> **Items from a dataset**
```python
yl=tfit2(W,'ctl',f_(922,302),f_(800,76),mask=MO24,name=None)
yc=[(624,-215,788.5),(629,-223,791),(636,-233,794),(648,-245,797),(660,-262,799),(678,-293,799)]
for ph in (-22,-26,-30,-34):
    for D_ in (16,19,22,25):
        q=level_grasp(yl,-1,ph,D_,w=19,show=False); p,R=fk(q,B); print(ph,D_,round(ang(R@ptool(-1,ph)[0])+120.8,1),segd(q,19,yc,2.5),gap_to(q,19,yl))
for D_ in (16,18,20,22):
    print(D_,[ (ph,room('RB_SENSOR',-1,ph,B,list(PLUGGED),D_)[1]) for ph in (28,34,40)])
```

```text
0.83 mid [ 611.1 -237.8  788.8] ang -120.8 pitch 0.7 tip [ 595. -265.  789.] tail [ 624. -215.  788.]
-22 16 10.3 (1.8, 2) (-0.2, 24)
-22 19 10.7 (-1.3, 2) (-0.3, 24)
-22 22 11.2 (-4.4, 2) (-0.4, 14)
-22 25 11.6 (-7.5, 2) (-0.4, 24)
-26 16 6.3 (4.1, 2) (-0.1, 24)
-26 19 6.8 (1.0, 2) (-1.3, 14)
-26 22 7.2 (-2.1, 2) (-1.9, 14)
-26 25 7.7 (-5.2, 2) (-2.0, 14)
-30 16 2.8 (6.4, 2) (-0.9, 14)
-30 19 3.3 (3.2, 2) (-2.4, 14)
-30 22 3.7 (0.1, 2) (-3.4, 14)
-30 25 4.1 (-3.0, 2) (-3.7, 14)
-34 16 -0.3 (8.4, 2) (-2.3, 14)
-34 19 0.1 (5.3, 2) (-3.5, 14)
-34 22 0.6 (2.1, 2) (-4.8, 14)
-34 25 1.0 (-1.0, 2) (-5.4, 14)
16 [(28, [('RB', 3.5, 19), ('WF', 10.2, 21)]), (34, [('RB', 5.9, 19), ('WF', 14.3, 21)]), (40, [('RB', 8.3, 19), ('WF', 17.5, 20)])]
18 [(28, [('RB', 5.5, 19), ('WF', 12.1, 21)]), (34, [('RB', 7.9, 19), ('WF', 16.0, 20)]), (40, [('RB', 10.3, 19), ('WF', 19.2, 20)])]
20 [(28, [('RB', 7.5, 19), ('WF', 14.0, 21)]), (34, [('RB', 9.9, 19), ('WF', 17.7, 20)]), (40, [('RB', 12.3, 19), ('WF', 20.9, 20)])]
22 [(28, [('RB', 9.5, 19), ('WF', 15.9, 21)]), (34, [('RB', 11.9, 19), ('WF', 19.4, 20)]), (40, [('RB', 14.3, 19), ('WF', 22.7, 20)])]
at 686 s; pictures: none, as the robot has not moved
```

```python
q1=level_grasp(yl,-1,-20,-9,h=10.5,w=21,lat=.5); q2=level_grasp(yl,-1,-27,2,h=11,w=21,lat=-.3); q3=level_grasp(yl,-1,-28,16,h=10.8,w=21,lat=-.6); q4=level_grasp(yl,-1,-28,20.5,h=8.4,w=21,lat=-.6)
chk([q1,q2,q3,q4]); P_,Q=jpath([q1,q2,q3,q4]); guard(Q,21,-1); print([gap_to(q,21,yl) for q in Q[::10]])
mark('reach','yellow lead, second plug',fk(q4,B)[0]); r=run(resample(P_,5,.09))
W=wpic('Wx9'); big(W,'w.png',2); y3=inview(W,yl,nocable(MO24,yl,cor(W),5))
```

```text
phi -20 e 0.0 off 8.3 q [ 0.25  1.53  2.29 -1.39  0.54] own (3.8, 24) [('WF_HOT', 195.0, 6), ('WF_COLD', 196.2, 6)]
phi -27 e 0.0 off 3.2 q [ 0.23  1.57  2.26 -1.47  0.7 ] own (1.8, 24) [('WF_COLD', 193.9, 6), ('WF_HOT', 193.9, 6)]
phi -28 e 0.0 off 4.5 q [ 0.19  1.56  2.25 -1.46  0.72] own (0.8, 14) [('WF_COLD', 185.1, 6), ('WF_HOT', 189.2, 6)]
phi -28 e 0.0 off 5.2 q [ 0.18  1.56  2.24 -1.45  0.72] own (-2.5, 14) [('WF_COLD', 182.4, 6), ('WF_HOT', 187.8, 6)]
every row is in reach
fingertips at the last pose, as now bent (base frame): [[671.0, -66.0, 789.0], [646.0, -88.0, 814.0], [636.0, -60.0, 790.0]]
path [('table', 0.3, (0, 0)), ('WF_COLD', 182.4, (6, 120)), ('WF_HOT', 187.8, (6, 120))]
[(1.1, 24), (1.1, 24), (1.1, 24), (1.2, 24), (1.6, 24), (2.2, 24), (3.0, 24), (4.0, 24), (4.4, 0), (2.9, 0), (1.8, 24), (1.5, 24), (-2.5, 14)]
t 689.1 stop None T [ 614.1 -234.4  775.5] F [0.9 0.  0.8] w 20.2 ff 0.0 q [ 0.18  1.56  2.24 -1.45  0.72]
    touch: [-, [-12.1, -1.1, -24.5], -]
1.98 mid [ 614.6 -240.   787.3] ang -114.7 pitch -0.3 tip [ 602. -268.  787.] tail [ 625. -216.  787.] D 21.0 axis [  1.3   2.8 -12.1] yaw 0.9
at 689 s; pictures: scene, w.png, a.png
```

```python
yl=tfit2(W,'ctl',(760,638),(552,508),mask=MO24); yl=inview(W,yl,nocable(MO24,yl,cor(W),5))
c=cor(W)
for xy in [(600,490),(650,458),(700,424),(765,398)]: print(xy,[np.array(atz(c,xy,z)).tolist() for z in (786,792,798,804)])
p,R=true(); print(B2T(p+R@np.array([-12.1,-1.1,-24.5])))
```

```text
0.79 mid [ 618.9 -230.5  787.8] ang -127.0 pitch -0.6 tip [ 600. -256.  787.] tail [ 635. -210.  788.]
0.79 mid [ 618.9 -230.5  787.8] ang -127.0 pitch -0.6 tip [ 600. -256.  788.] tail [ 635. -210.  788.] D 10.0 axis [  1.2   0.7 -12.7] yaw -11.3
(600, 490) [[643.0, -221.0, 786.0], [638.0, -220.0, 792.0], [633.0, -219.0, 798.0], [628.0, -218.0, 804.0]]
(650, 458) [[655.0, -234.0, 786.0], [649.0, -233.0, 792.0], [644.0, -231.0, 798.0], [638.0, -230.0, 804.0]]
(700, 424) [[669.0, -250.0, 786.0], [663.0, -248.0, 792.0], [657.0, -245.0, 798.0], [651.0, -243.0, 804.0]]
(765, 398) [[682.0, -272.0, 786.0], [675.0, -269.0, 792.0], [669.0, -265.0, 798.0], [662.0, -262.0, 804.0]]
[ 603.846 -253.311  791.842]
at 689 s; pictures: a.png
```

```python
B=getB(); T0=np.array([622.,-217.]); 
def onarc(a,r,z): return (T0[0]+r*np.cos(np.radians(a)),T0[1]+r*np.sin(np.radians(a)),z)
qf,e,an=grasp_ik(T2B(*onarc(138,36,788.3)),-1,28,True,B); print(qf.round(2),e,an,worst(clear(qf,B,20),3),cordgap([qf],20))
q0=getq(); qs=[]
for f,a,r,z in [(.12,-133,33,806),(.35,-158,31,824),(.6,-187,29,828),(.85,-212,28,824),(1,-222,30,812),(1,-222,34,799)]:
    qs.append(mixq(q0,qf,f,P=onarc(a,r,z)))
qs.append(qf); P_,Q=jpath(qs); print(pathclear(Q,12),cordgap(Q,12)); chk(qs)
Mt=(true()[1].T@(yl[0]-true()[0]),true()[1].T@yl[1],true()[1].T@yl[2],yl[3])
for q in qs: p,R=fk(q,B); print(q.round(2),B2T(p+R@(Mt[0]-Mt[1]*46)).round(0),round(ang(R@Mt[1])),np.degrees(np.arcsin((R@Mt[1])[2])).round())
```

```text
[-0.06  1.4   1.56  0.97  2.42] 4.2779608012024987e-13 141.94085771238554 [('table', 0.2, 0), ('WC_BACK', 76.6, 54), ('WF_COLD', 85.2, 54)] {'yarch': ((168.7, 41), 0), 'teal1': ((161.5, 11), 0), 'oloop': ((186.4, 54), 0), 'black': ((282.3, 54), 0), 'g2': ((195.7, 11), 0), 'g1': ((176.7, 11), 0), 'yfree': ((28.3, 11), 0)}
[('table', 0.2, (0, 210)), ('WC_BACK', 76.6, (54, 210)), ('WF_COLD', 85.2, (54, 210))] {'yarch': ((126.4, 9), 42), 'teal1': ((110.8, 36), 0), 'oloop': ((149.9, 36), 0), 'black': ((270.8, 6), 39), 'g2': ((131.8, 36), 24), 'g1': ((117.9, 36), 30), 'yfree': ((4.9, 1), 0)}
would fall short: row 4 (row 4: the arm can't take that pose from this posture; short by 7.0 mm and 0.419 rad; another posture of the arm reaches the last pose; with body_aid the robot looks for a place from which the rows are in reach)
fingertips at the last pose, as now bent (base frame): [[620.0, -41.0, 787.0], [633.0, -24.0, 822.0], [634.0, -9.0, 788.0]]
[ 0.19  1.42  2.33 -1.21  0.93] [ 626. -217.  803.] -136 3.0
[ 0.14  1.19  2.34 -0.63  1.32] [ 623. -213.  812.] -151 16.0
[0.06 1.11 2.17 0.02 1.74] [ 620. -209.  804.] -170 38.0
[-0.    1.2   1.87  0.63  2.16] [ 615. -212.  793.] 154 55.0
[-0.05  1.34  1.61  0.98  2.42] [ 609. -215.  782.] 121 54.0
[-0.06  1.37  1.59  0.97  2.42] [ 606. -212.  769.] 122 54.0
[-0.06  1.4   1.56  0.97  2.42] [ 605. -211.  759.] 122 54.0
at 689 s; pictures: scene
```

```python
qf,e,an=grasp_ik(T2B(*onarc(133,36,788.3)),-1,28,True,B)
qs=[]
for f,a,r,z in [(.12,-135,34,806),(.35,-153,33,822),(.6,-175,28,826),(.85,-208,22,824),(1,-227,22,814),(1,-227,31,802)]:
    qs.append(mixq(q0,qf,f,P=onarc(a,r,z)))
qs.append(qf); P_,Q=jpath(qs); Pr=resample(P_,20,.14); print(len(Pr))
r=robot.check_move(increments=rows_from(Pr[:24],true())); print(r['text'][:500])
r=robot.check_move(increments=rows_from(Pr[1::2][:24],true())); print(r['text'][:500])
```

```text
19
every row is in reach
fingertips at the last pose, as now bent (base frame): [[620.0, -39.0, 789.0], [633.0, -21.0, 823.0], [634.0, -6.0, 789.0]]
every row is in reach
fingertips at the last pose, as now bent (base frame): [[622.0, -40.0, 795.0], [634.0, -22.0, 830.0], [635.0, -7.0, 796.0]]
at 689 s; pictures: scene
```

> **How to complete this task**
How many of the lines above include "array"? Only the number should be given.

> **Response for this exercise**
3